調律師になった男の子が主人公である。先輩達・お客さんとの関わりの中で調律師として成長していく。音の森から音を拾い出し世界を作るということ。ピアニストをあきらめ、ピアニストを支えるということ。ピアノを生活の楽しみとしている人達を支えるということ。下手な恋愛模様など盛り込まず、ひたすら、音を創るということ、ピアノ、ピアノを巡る人達について、調律の矜持について、丁寧に繊細に書いていくところが、とてもとてもよく、心にじんわりと染み入る。

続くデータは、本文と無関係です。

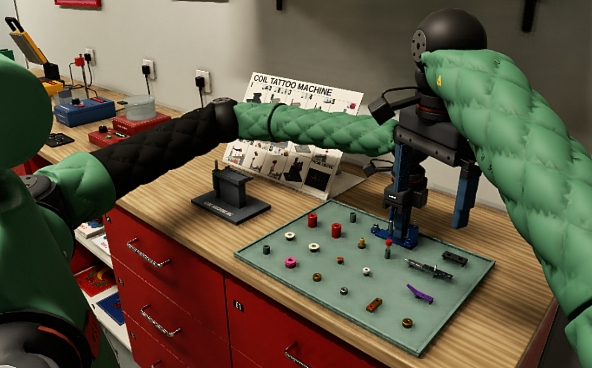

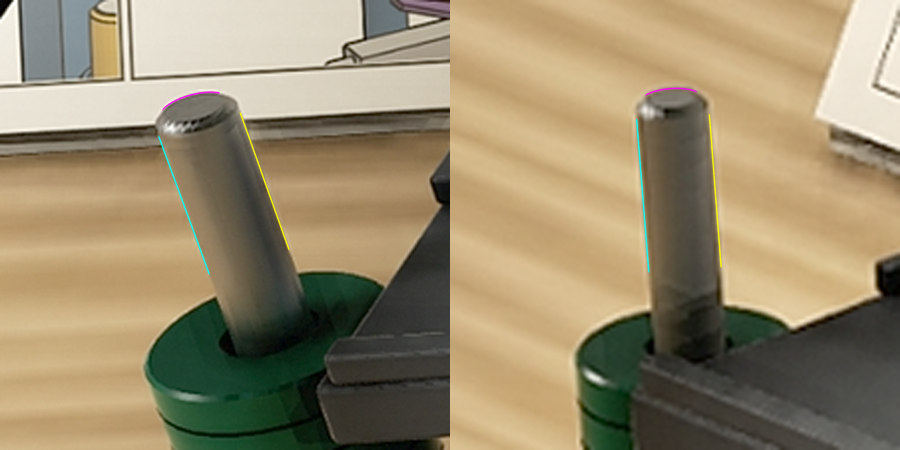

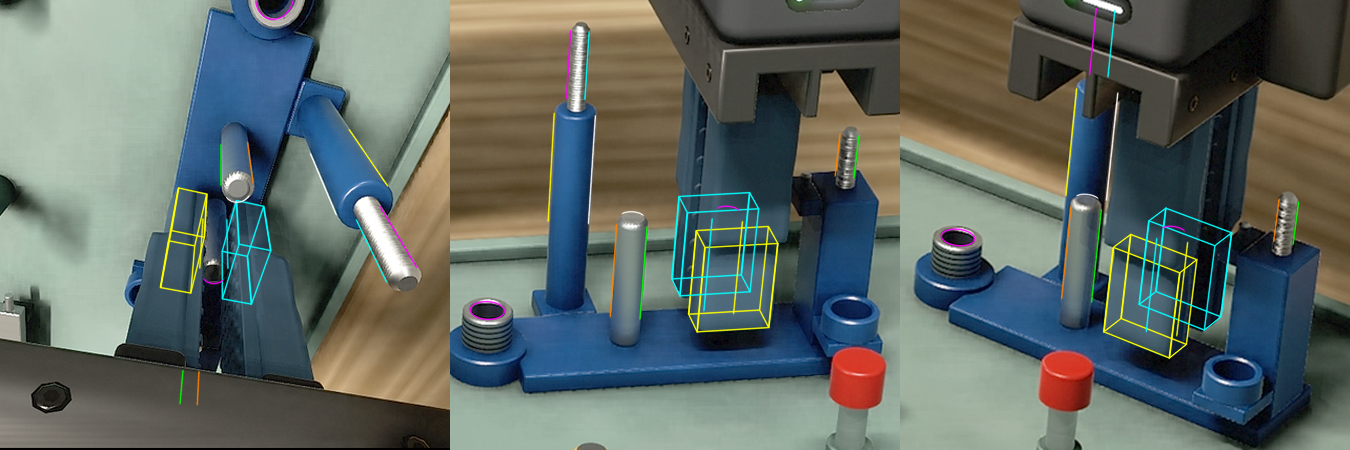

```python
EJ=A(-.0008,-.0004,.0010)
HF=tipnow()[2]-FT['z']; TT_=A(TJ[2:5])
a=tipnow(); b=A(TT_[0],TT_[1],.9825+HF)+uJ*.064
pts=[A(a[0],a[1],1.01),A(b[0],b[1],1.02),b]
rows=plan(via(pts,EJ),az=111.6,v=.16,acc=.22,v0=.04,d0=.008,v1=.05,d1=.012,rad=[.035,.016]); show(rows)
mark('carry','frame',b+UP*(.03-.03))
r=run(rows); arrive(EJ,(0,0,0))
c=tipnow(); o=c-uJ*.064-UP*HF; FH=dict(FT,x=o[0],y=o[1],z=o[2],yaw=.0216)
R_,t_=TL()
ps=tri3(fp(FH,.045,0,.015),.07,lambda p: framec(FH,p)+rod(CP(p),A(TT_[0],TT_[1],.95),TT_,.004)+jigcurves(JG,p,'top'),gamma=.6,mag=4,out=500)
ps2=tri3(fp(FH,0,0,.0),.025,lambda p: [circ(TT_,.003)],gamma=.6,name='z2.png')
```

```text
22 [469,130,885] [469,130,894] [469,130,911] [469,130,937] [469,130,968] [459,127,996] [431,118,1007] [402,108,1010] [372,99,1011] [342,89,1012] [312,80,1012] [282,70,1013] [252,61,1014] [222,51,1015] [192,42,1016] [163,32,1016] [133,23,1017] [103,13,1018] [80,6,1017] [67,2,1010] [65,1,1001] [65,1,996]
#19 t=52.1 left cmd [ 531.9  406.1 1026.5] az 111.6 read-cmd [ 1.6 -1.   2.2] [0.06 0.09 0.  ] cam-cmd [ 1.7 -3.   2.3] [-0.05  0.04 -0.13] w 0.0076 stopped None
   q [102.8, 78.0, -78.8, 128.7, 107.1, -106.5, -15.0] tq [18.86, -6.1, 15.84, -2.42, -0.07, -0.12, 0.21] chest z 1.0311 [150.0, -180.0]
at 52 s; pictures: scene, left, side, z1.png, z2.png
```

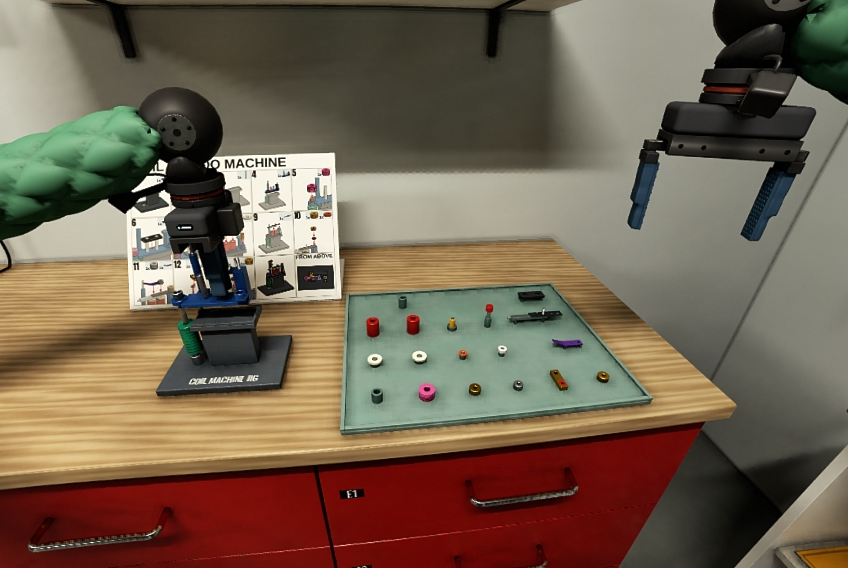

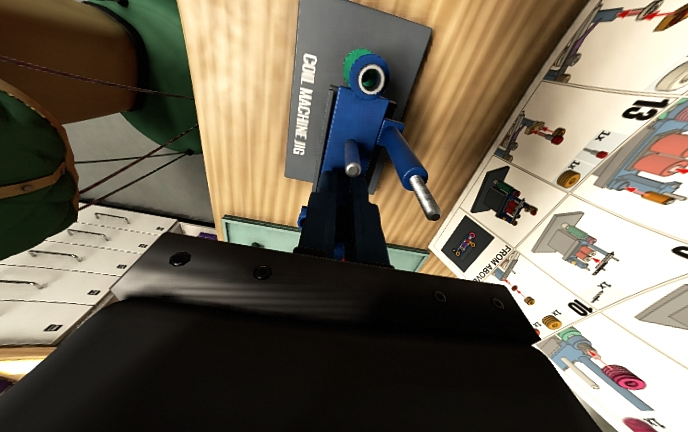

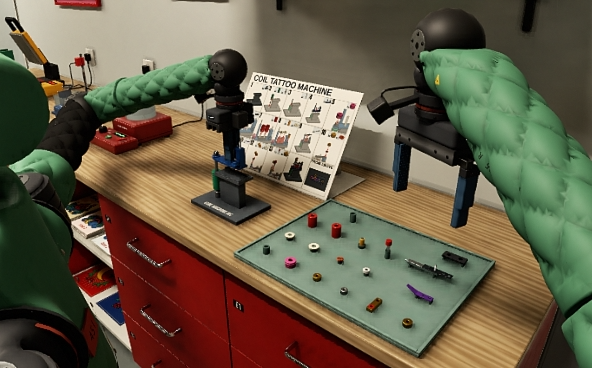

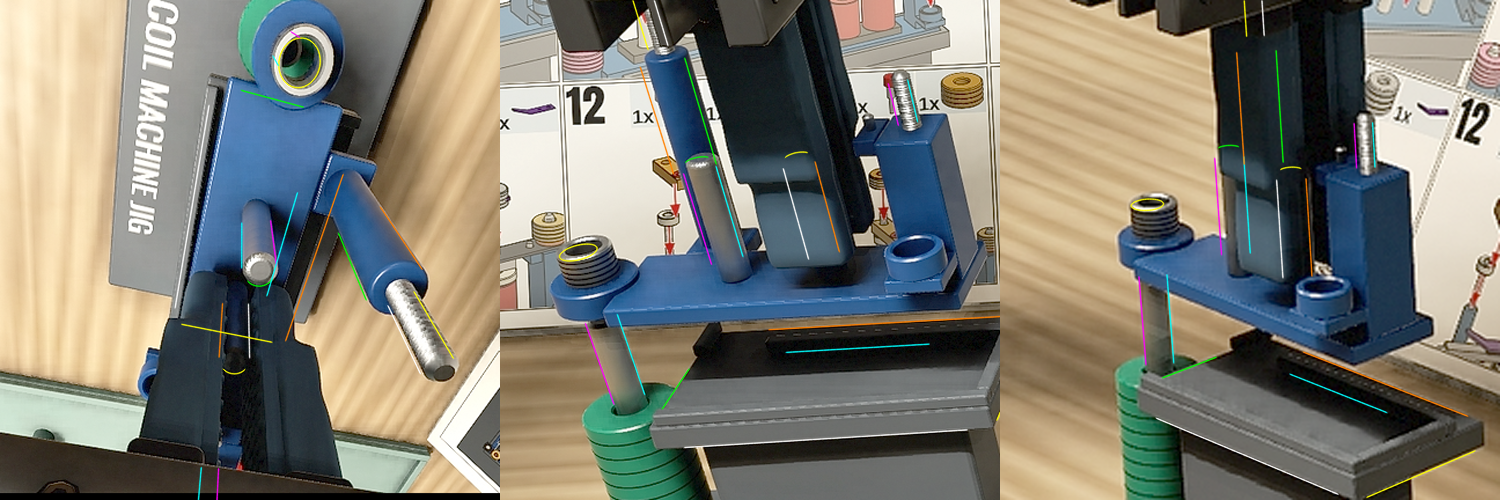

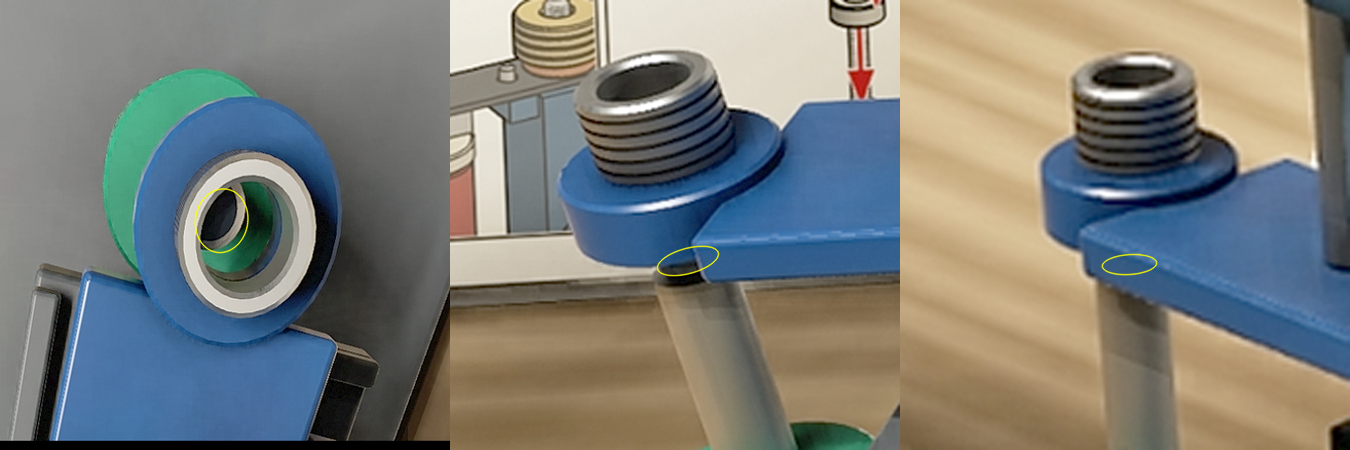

男の子が目指す音として、原民喜の文章を引用しながら、「明るく静かに澄んで懐かしい文体、少しは甘えているようでありながら、きびしく深いものを湛えている文体、夢のように美しいが現実のように確かな文体」をあげる。そのような読後感のある小説である。同じ印象を受ける「パリ左岸のピアノ工房」(これも良書)を改めて読み直してみたくなった。
yuchan
yuchan
2016年7月読了
主人公の純朴さ、コツコツと成長していく様子が、美しい情景の描写によって北海道の森の風景を呼び起こし、木漏れ日の光、木々のざわめきなどが浮かんできて懐かしい温かい気持ちになった。「才能があるから生きていくんじゃない、そんなもの、あったって、なくたって生きていくんだ。もっと確かなものを、この手で探り当てていくしかない。」手探りでこれでいいのかと戸惑いながら一歩ずつ確信に変えて歩もうとしていた青春時代を思い出した。音楽をわからないわたしは半分も理解できなかったかもしれないが、そんなことも許してもらえそうな本でした。